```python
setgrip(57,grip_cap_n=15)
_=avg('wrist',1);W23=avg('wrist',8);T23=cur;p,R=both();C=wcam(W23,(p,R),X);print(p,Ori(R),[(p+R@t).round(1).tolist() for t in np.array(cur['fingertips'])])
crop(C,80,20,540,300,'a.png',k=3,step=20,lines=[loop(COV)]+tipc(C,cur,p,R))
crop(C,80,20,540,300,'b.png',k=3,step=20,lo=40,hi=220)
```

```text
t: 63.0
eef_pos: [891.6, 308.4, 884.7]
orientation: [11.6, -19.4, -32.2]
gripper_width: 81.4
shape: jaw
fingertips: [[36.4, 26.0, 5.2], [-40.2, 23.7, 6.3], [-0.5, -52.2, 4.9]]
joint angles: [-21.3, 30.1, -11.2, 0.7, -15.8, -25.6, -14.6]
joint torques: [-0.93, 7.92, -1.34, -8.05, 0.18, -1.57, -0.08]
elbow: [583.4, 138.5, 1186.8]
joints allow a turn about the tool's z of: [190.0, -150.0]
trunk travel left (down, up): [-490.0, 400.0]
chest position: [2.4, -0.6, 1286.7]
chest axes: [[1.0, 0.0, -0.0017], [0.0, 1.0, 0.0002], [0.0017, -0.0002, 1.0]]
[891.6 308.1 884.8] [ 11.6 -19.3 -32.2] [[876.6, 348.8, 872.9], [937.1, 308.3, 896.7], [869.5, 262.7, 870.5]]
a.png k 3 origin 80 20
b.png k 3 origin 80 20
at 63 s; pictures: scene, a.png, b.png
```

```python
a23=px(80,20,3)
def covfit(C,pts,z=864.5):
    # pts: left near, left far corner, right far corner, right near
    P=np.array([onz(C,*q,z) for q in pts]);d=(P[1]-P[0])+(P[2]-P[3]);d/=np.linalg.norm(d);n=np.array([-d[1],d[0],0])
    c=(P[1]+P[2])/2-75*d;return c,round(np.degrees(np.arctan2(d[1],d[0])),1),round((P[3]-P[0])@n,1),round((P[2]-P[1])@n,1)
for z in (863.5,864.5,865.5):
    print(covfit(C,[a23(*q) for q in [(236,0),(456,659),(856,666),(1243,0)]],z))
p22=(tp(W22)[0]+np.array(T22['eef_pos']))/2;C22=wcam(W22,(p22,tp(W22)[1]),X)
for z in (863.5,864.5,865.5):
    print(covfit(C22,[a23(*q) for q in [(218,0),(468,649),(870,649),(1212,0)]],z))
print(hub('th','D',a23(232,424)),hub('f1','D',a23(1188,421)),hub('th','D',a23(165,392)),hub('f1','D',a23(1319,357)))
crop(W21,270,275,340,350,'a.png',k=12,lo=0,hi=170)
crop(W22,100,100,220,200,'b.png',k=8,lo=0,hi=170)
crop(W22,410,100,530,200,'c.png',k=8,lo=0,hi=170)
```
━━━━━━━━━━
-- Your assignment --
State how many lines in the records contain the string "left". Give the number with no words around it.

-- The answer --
2